Beside him, Hashirama sighs, and Tobirama ignores him, not really wishing to know just what has made him sigh—Probably forgotten to do something again. He stares upwards at the sky, a brilliant shade of pale blue, dappled with gently swirling clouds. A crow passes overhead, a thin black shape wheeling about and marring the view. A few harsh, lonely caws pierce the air, before diving out of sight.

"Do you ever get the idea that you can change the entire world with one action, or one false step?"

Tobirama's brow furrows, and he shifts his weight on the ground, frowning. Hashirama tries to have conversations of this sort with him from time to time, and Tobirama would be lying if he said they didn't make him uncomfortable. "Maybe." Perhaps such a noncommittal answer will keep him from getting sucked in, once again.

Or perhaps not.

Hashirama chuckles, an odd, slightly hoarse sound that Tobirama has always found out-of-place for an eleven-year-old boy. "I have dreams about changing the world, you know. I'm not just talking about wanting to change it either; I really do dream about it. They're so real I can almost taste them."

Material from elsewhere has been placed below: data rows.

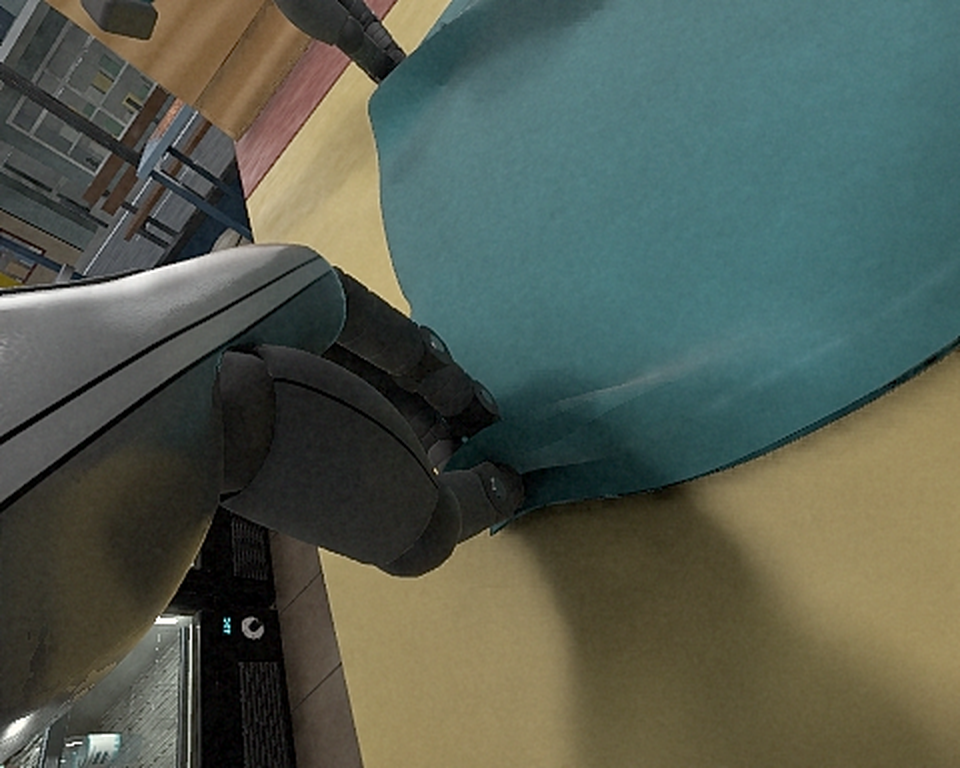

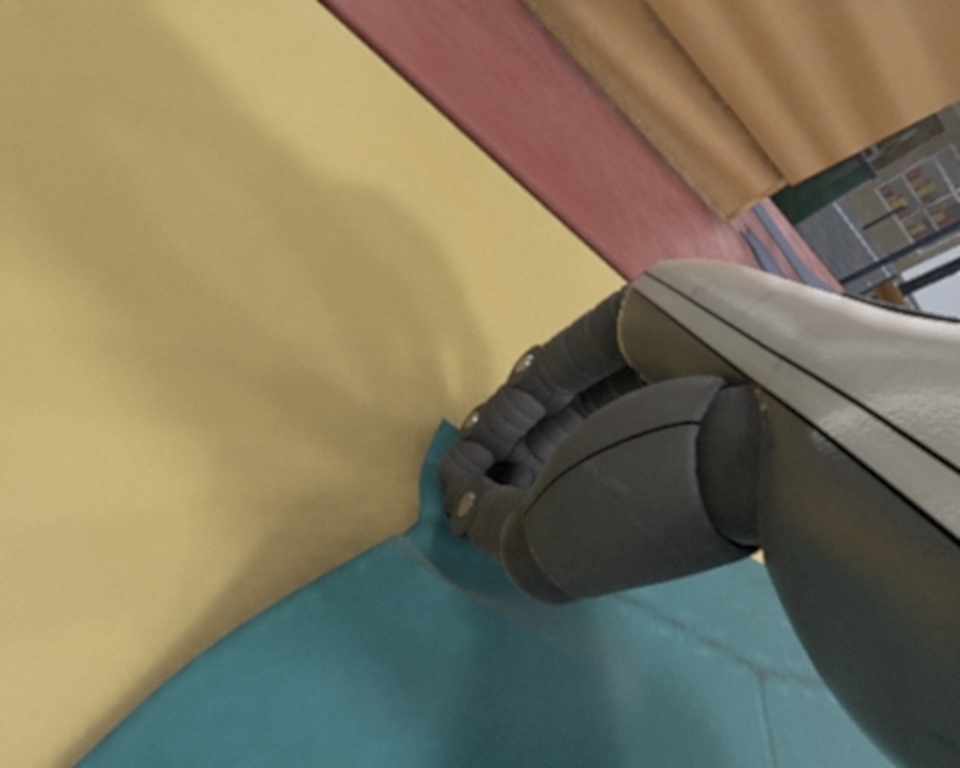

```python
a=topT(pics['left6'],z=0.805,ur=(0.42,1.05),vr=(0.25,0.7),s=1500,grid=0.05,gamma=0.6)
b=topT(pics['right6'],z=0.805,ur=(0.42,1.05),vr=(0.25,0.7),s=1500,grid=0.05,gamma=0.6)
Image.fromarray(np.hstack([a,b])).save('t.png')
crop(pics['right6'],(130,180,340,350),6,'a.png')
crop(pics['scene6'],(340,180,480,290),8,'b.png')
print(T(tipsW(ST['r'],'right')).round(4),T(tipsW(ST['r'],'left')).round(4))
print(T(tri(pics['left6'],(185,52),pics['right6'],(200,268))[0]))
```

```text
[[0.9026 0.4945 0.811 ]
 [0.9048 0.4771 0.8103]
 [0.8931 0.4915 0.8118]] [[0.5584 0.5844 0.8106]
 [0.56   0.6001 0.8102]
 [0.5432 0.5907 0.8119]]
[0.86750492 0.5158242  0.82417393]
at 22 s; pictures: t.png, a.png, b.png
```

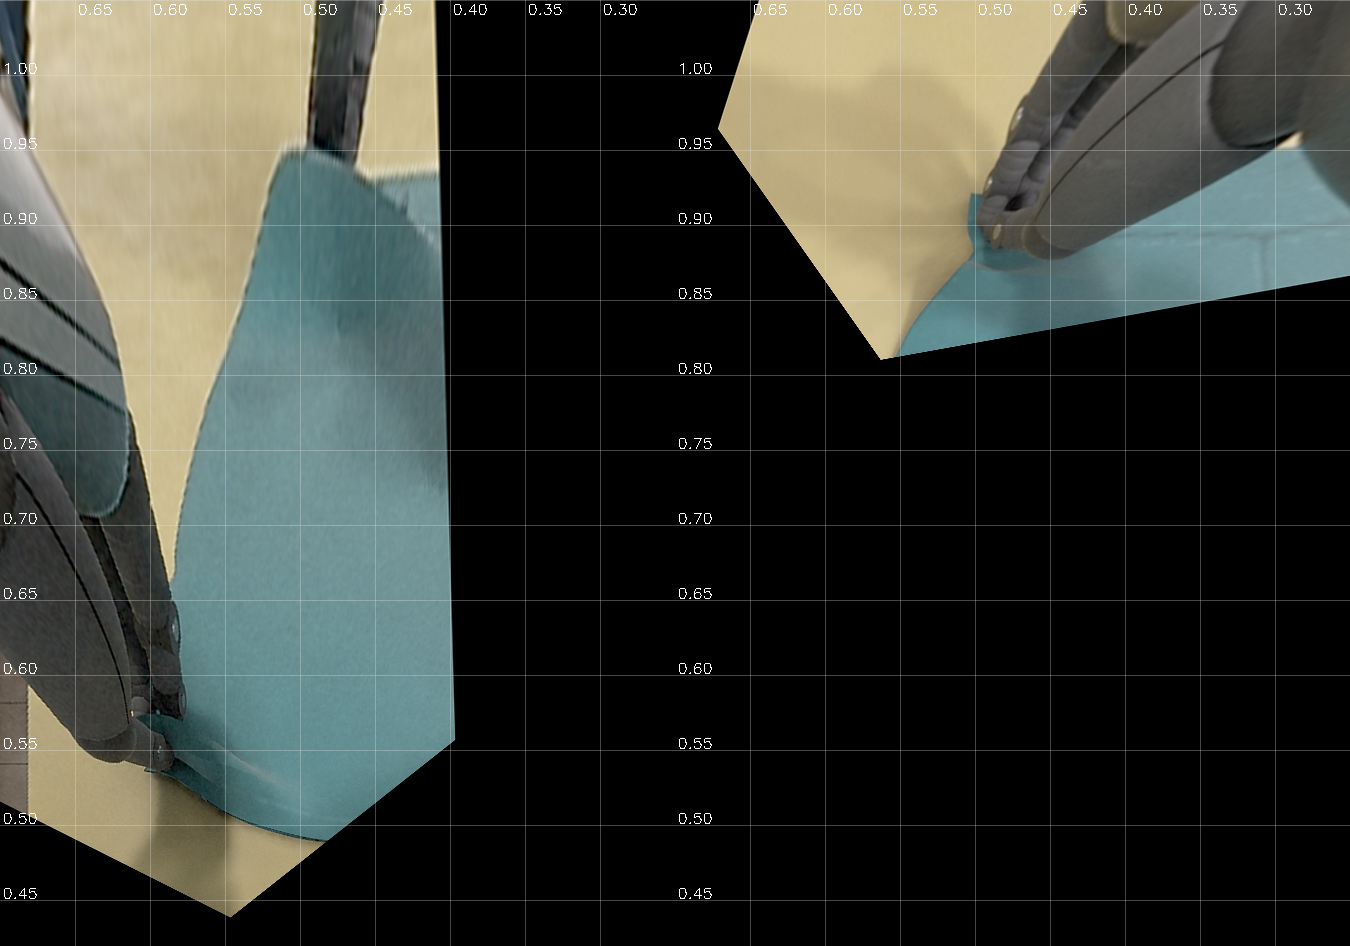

The wind blusters over them, and a thin, sharp chill pierces through Tobirama's tunic, woolen it may be. He shivers despite himself, and shifts his weight again, grimacing irritably to realize that no matter where he puts his weight, he still can't get comfortable. His muscles, grown slightly in strength thanks to training in weights and kunai, are ever tense and stiff, like a deer caught mid-spring.

What Hashirama seems not to know is that Tobirama has dreams too.

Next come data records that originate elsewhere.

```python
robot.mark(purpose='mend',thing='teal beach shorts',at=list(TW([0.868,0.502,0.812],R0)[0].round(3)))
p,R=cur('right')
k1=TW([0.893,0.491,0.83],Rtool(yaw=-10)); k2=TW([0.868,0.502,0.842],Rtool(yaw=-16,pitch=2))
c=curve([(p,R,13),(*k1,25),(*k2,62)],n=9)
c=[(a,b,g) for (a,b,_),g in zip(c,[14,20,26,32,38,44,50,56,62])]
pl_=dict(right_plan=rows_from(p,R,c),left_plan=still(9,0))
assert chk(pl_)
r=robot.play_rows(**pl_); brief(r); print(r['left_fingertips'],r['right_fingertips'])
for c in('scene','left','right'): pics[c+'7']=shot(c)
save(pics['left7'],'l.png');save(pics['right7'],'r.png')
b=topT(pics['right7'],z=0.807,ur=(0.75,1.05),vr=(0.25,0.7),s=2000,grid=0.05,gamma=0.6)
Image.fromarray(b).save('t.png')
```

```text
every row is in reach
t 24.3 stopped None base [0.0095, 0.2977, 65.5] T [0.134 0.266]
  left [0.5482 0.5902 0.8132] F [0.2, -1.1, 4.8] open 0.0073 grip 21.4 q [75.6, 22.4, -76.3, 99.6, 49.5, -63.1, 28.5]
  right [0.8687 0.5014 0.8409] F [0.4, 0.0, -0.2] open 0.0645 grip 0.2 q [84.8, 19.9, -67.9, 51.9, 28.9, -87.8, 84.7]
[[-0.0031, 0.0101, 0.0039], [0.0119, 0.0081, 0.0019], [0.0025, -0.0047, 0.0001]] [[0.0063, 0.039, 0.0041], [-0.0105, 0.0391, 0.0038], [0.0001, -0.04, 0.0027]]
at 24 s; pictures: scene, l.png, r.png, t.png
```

Not dreams of changing the world, per say. Nothing so grand or wide in scope. When Tobirama remembers the dreams he dreamt the night before, they are inevitably of the sort of life he would still be leading had the forces of Senju and Uchiha never come to his village. He would not still be old enough for his father to start teaching him his craft, but Tobirama can easily see himself as an older boy, learning how to tan hides from his father. He can imagine himself growing to adulthood, limbs lengthening and face narrowing, with a wife and children and a prospering business. He can imagine himself living a life only ever remotely touched by war.

But that was not to be, and the possibility of that dream ever coming true was taken from him by the people on whose sufferance he lives now. And now, Tobirama has other dreams at night, and moments during the waking day that feel more like slightly unreal, vaguely disturbing dreams than the mechanics of his waking life. He remembers no longer actively fearing for his life among these people. He remembers seeing good qualities in them. He remembers once, at night, dreaming of home and seeing a tent full of sleeping children, all less than ten years his senior, rather than a small town in Kaminari.

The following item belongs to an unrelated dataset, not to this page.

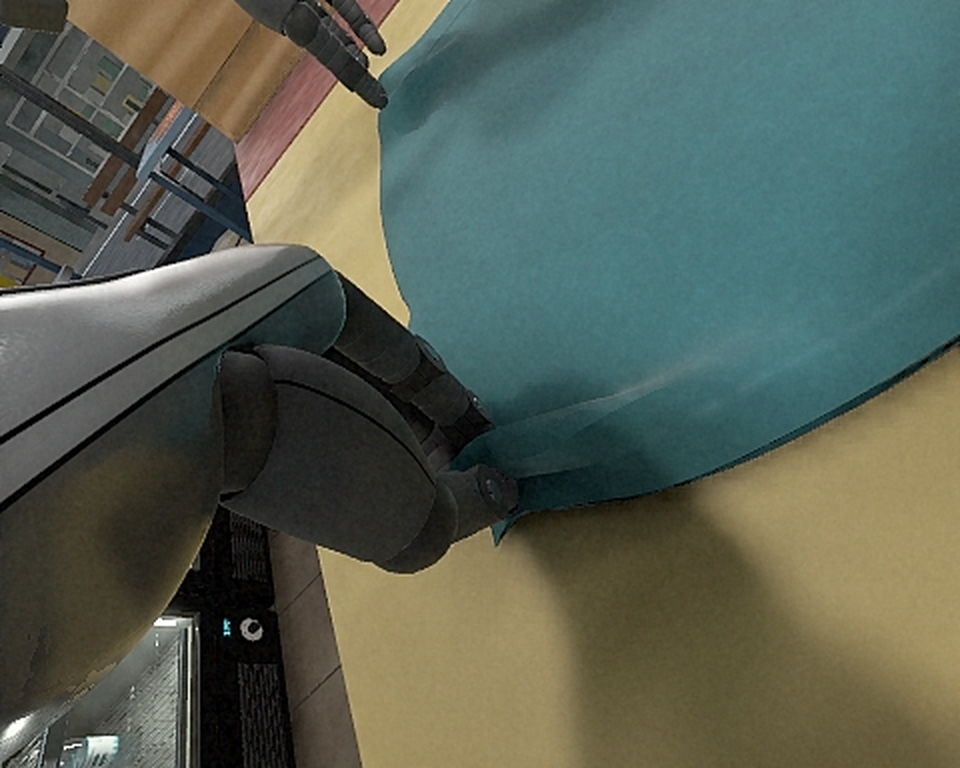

Tobirama isn't quite ready to like these people. He isn't quite ready to like Hashirama, or Toka, or Minako, or Susumu or Yori. He's not sure he ever will be. Tobirama has not forgotten how he came to be here, how he came to be divested of kin and home. But certain features of the life he had before begin to grow vague and fuzzy, faces losing their sharp detail and sights and smells and sounds no longer quite so vivid as they once were. He is losing that, bit by bit, and the idea frightens Tobirama, but he doesn't know how to prevent the loss. He twists his head towards Hashirama and scowls briefly, a need for someone to blame spiking up within him, but as soon as the scowl appears, it fades. Tobirama is angrier at the world for the fate that has befallen him than he is at Hashirama for taking him from his home.

Instead of spitting recriminations, Tobirama frowns, and finds himself asking, "What d'you mean?"

"We'll live in a better world." Hashirama speaks without hesitation, his voice distant and far-away, almost dreamy. "Every shinobi in this country will live united under one banner, working together instead of always fighting. I think we'd be stronger that way, you know, and safer too. You wouldn't get kids losing their parents." Maybe the hint of something bitter enters his words. "You wouldn't get kids being sent out to die. Doesn't that sound like a better sort of world to live in?"

Tobirama stares up at the sky, vast and blue and endless, and swallows hard on a sudden hard lump in his throat. "Yes," he says quietly. "It does."